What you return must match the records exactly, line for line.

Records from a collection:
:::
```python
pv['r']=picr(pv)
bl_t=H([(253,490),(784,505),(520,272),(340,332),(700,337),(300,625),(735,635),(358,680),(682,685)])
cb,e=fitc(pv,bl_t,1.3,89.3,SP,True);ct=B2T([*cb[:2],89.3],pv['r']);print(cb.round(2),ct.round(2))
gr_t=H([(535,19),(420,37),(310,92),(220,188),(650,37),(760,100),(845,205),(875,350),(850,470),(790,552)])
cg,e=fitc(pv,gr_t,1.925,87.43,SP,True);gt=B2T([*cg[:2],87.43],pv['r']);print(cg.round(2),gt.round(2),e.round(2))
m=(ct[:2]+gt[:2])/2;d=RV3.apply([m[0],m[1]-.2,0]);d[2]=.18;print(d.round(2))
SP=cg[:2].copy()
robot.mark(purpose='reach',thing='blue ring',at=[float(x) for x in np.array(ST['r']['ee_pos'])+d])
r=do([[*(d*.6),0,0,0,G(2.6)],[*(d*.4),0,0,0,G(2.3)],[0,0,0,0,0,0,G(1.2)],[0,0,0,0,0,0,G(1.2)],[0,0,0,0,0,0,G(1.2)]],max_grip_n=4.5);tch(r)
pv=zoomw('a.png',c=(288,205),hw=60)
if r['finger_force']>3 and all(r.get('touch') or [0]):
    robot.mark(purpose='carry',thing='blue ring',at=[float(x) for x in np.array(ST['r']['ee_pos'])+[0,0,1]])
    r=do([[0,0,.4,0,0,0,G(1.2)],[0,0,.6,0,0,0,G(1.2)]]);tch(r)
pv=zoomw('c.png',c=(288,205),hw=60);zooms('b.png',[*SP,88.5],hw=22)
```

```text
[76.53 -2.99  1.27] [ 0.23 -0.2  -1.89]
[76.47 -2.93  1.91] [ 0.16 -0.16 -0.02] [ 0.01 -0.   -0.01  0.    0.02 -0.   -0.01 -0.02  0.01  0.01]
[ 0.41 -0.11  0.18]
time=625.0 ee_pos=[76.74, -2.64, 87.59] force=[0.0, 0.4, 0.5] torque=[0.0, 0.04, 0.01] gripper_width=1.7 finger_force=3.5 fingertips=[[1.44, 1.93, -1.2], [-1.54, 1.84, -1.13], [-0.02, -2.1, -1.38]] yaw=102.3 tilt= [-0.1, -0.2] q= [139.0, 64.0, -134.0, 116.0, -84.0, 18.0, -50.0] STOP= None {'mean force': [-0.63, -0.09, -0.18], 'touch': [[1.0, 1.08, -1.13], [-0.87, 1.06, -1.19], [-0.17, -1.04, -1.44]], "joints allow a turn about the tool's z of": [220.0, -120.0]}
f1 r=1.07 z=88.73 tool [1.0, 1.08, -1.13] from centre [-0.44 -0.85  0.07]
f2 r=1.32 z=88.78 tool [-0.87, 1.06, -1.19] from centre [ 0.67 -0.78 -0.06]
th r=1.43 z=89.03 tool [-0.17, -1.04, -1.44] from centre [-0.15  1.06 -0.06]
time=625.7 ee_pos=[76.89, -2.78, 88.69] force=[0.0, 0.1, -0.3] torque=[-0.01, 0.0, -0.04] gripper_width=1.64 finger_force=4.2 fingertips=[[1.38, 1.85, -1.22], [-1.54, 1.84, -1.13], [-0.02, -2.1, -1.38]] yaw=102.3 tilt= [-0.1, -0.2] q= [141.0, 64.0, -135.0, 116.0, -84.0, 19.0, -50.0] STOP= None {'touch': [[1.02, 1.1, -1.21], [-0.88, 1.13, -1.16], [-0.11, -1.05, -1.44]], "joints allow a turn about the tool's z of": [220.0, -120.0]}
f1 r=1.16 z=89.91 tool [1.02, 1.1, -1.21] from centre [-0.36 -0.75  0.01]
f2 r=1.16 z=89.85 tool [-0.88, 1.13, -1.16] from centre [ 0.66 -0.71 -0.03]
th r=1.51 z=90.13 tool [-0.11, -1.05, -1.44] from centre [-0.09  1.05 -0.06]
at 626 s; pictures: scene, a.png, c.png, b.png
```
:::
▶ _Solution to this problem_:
```python
pv['r']=picr(pv)
bl_t=H([(253,490),(784,505),(520,272),(340,332),(700,337),(300,625),(735,635),(358,680),(682,685)])
cb,e=fitc(pv,bl_t,1.3,89.3,SP,True);ct=B2T([*cb[:2],89.3],pv['r']);print(cb.round(2),ct.round(2))
gr_t=H([(535,19),(420,37),(310,92),(220,188),(650,37),(760,100),(845,205),(875,350),(850,470),(790,552)])
cg,e=fitc(pv,gr_t,1.925,87.43,SP,True);gt=B2T([*cg[:2],87.43],pv['r']);print(cg.round(2),gt.round(2),e.round(2))
m=(ct[:2]+gt[:2])/2;d=RV3.apply([m[0],m[1]-.2,0]);d[2]=.18;print(d.round(2))
SP=cg[:2].copy()
robot.mark(purpose='reach',thing='blue ring',at=[float(x) for x in np.array(ST['r']['ee_pos'])+d])
r=do([[*(d*.6),0,0,0,G(2.6)],[*(d*.4),0,0,0,G(2.3)],[0,0,0,0,0,0,G(1.2)],[0,0,0,0,0,0,G(1.2)],[0,0,0,0,0,0,G(1.2)]],max_grip_n=4.5);tch(r)
pv=zoomw('a.png',c=(288,205),hw=60)
if r['finger_force']>3 and all(r.get('touch') or [0]):
    robot.mark(purpose='carry',thing='blue ring',at=[float(x) for x in np.array(ST['r']['ee_pos'])+[0,0,1]])
    r=do([[0,0,.4,0,0,0,G(1.2)],[0,0,.6,0,0,0,G(1.2)]]);tch(r)
pv=zoomw('c.png',c=(288,205),hw=60);zooms('b.png',[*SP,88.5],hw=22)
```

```text
[76.53 -2.99  1.27] [ 0.23 -0.2  -1.89]
[76.47 -2.93  1.91] [ 0.16 -0.16 -0.02] [ 0.01 -0.   -0.01  0.    0.02 -0.   -0.01 -0.02  0.01  0.01]
[ 0.41 -0.11  0.18]
time=625.0 ee_pos=[76.74, -2.64, 87.59] force=[0.0, 0.4, 0.5] torque=[0.0, 0.04, 0.01] gripper_width=1.7 finger_force=3.5 fingertips=[[1.44, 1.93, -1.2], [-1.54, 1.84, -1.13], [-0.02, -2.1, -1.38]] yaw=102.3 tilt= [-0.1, -0.2] q= [139.0, 64.0, -134.0, 116.0, -84.0, 18.0, -50.0] STOP= None {'mean force': [-0.63, -0.09, -0.18], 'touch': [[1.0, 1.08, -1.13], [-0.87, 1.06, -1.19], [-0.17, -1.04, -1.44]], "joints allow a turn about the tool's z of": [220.0, -120.0]}
f1 r=1.07 z=88.73 tool [1.0, 1.08, -1.13] from centre [-0.44 -0.85  0.07]
f2 r=1.32 z=88.78 tool [-0.87, 1.06, -1.19] from centre [ 0.67 -0.78 -0.06]
th r=1.43 z=89.03 tool [-0.17, -1.04, -1.44] from centre [-0.15  1.06 -0.06]
time=625.7 ee_pos=[76.89, -2.78, 88.69] force=[0.0, 0.1, -0.3] torque=[-0.01, 0.0, -0.04] gripper_width=1.64 finger_force=4.2 fingertips=[[1.38, 1.85, -1.22], [-1.54, 1.84, -1.13], [-0.02, -2.1, -1.38]] yaw=102.3 tilt= [-0.1, -0.2] q= [141.0, 64.0, -135.0, 116.0, -84.0, 19.0, -50.0] STOP= None {'touch': [[1.02, 1.1, -1.21], [-0.88, 1.13, -1.16], [-0.11, -1.05, -1.44]], "joints allow a turn about the tool's z of": [220.0, -120.0]}
f1 r=1.16 z=89.91 tool [1.02, 1.1, -1.21] from centre [-0.36 -0.75  0.01]
f2 r=1.16 z=89.85 tool [-0.88, 1.13, -1.16] from centre [ 0.66 -0.71 -0.03]
th r=1.51 z=90.13 tool [-0.11, -1.05, -1.44] from centre [-0.09  1.05 -0.06]
at 626 s; pictures: scene, a.png, c.png, b.png
```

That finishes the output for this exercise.